Подтвердить что ты не робот

Вертикальная линия подходит с использованием полифита

Это просто основной вопрос. Я использую линии для разброса точек с помощью polyfit. У меня есть некоторые случаи, когда мои точки разброса имеют одинаковые значения X и polyfit не могут соответствовать строкам. Должно быть что-то, что может справиться с этой ситуацией. В конце концов, его просто линия подходит.

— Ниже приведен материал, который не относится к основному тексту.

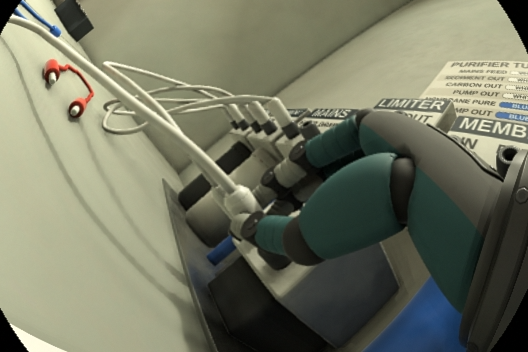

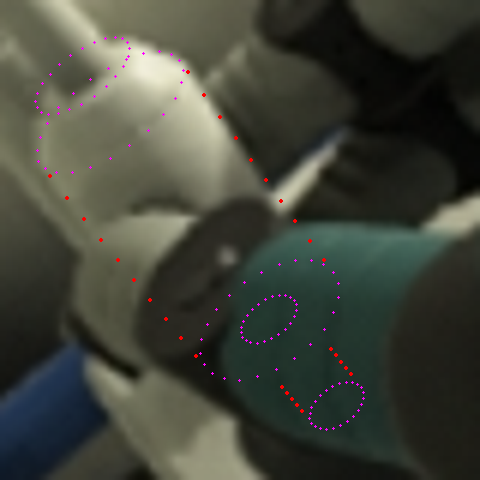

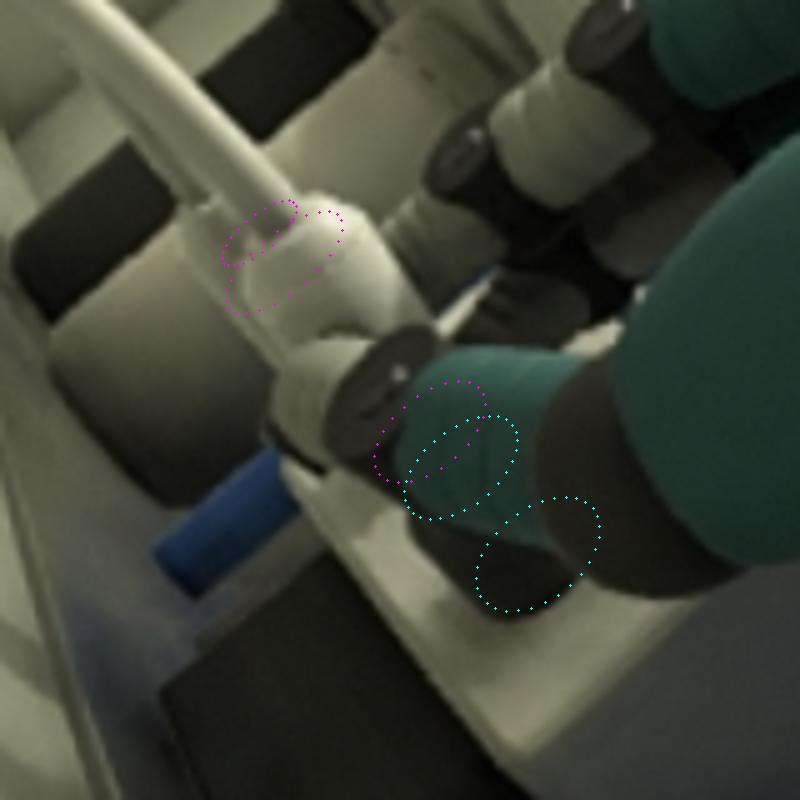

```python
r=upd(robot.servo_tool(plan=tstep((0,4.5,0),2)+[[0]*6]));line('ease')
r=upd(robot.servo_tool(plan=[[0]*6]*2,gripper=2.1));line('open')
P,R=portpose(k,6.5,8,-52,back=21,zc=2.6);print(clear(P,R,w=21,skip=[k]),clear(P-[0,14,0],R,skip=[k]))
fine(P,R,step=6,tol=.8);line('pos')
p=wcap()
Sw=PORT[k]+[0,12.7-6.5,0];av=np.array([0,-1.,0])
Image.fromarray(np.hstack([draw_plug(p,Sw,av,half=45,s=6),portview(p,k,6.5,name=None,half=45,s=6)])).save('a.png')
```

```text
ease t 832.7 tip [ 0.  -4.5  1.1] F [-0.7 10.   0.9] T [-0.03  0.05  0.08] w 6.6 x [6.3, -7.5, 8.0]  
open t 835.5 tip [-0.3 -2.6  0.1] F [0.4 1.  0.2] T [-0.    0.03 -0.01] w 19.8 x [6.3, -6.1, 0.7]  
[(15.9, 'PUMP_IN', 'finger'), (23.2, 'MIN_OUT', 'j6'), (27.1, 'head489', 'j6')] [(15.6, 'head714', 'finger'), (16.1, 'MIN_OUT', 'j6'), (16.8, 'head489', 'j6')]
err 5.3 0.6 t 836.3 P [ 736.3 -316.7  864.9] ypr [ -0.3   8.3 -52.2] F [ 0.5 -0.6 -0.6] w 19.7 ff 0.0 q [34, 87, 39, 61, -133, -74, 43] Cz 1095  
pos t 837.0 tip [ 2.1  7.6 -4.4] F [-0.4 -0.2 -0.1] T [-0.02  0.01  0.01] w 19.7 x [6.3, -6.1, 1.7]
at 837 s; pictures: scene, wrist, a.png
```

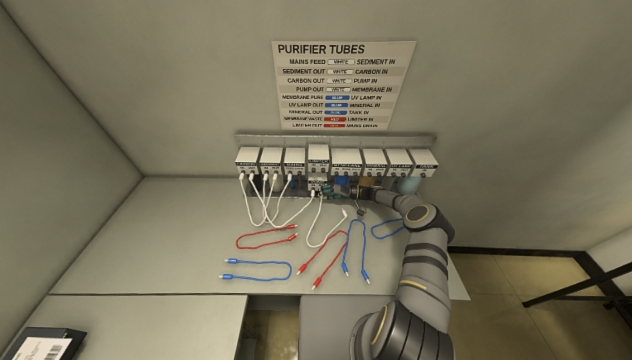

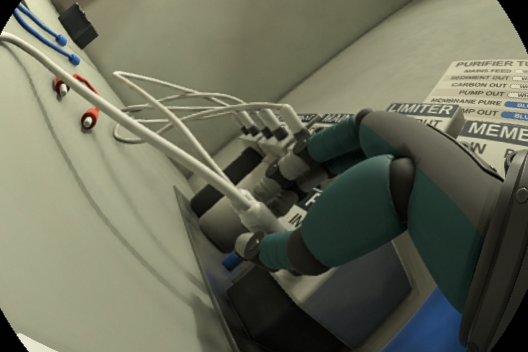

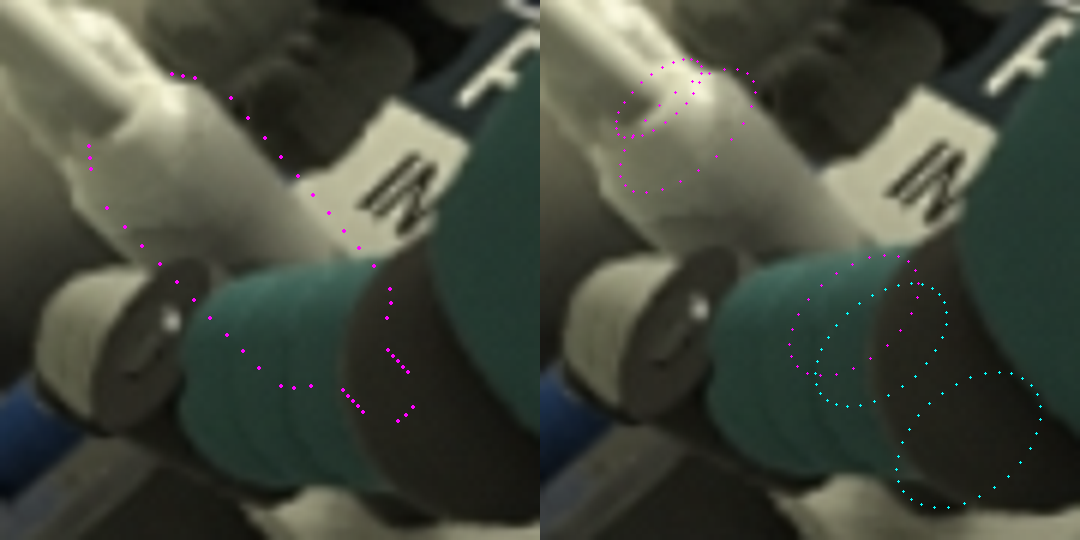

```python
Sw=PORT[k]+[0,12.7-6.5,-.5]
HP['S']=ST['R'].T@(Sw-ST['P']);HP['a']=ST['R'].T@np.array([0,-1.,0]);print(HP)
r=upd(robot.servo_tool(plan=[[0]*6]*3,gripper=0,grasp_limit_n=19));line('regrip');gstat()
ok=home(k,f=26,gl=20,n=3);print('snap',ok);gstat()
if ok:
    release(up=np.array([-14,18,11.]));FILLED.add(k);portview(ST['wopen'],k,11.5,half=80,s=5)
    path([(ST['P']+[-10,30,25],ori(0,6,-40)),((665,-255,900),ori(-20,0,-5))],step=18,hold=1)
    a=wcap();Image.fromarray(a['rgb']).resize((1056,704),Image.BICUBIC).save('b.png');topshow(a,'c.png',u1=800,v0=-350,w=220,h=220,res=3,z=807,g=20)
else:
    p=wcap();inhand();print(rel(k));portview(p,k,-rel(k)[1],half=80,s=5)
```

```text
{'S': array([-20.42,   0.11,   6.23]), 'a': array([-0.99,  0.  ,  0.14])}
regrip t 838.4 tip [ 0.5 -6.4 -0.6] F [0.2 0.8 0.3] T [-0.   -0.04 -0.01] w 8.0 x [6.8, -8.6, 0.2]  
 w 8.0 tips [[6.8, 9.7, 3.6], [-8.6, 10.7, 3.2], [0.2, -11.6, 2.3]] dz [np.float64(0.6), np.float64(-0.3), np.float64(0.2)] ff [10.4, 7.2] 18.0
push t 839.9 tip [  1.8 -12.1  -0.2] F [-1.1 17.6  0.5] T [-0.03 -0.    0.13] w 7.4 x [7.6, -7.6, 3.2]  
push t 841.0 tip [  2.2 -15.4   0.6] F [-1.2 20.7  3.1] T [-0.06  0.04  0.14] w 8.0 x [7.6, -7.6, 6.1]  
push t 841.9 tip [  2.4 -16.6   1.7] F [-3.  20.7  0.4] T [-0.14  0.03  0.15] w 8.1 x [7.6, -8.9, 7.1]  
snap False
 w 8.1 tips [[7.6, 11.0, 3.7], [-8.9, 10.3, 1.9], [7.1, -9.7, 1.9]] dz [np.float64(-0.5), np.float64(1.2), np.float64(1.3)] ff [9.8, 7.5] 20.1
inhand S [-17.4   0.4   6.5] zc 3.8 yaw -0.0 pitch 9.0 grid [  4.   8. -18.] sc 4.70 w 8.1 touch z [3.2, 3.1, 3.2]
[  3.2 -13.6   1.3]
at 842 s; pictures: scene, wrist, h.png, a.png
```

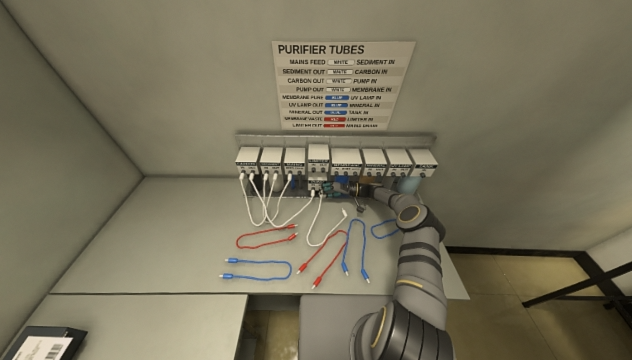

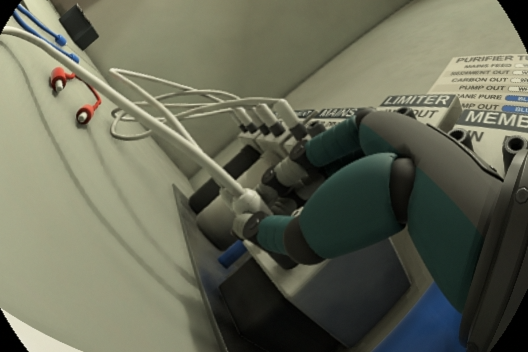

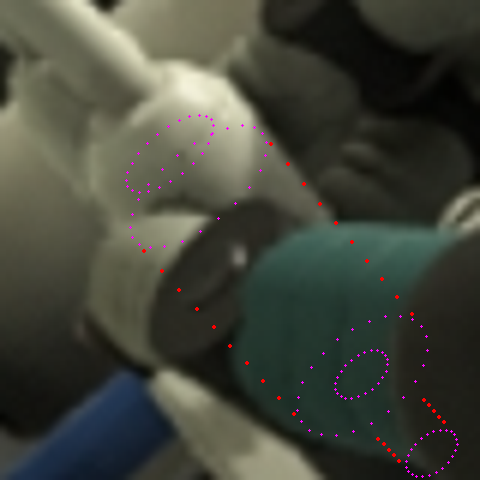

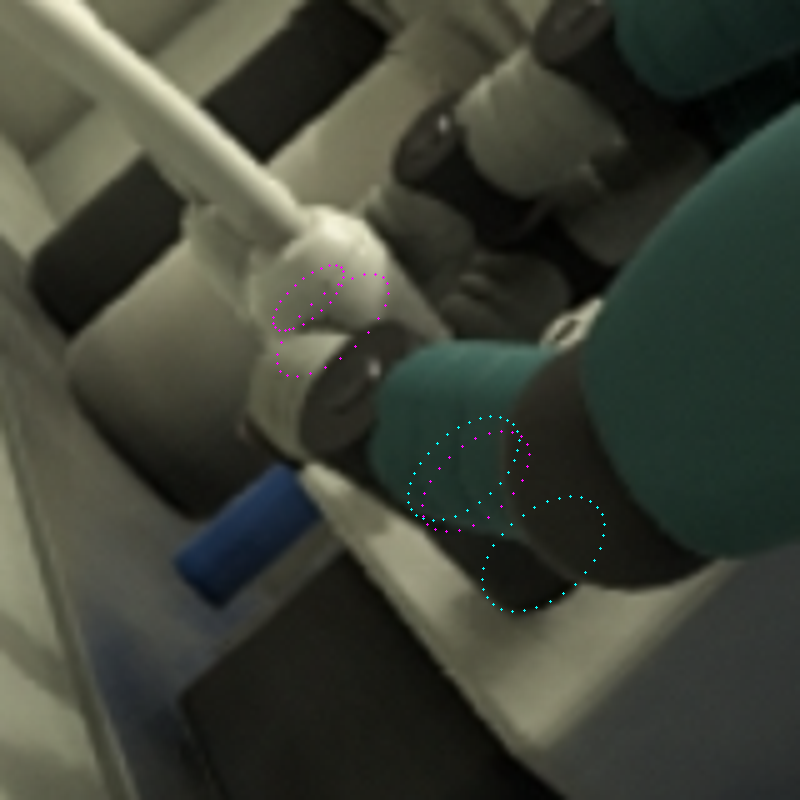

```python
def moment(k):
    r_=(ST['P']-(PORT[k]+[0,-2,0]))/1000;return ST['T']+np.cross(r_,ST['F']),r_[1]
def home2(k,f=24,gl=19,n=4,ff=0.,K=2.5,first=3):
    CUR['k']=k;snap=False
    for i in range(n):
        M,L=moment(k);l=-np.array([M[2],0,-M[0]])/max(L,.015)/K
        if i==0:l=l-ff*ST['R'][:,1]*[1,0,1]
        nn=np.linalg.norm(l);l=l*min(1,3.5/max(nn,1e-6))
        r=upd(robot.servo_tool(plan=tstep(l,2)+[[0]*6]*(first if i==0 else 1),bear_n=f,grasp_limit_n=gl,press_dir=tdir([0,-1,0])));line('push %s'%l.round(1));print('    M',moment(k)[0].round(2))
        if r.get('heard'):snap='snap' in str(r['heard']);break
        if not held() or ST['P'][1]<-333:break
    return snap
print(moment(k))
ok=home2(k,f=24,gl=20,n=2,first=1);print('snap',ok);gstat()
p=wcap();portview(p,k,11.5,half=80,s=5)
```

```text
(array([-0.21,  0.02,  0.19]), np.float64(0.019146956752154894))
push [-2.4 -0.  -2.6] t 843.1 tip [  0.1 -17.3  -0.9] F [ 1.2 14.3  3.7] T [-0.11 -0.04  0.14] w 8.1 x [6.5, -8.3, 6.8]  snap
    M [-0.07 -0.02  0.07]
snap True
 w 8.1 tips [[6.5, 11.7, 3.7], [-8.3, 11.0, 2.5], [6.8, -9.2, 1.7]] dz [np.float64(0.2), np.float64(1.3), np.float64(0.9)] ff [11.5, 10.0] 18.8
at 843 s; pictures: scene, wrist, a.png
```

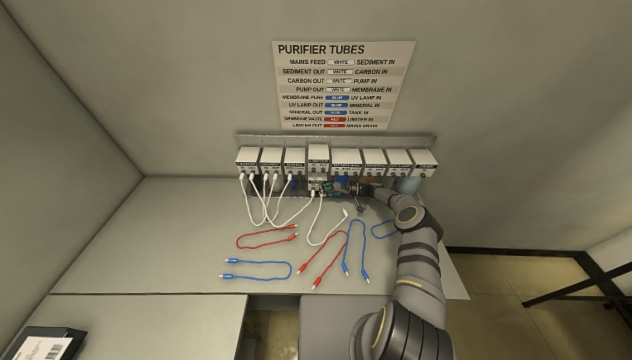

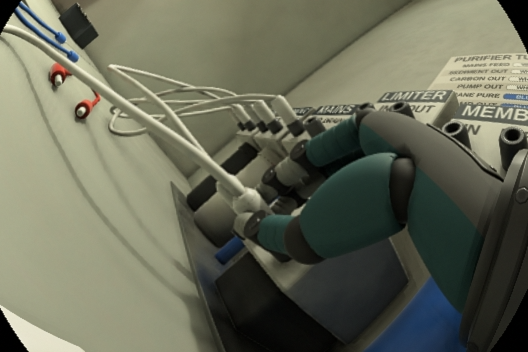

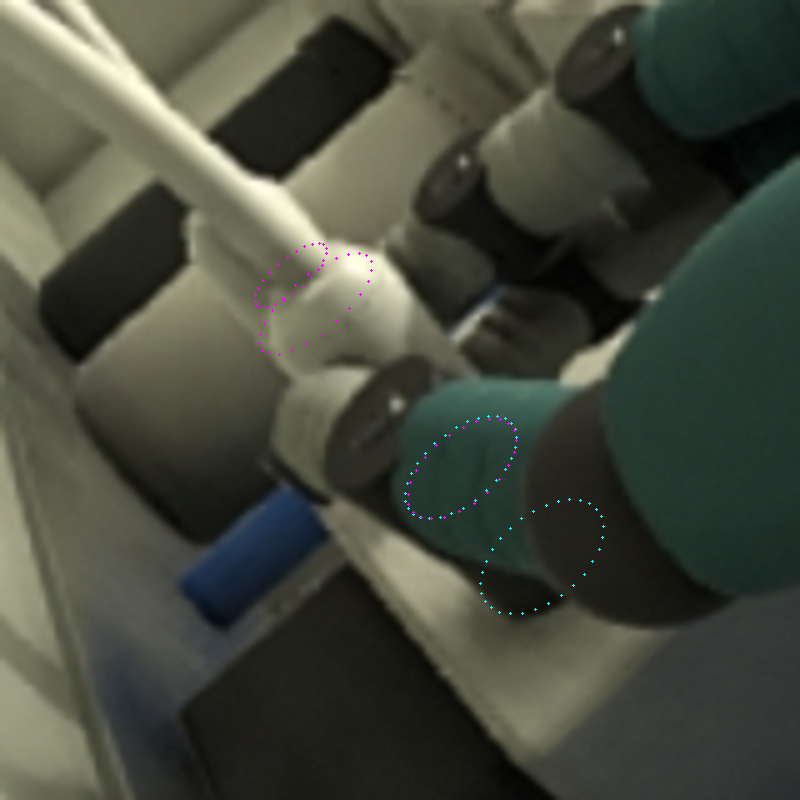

Я могу попробовать заменить X и Y, а затем на строку. Любой более простой метод, потому что у меня есть множество наборов точек разброса и вы хотите, чтобы общий метод проверял линии.

Основная цель - найти хорошие линии и отказаться от нелинейных функций.

4b9b3361

Ответ 1

Прежде всего, это происходит из-за метода подгонки, который вы используете. При выполнении polyfit вы используете метод наименьших квадратов на расстоянии Y от линии.


(источник: une.edu.au)

Очевидно, это не будет работать для вертикальных линий. Кстати, даже если у вас что-то близко к вертикальным линиям, вы можете получить численно нестабильные результаты.

Есть 2 решения:

  1. Поменяйте местами x и y, как вы сказали, если вы знаете, что линия почти вертикальная. Затем вычислите обратную линейную функцию.
  2. Используйте наименьшие квадраты на перпендикулярном расстоянии от линии, а не по вертикали (см. изображение ниже) (более подробное объяснение в здесь)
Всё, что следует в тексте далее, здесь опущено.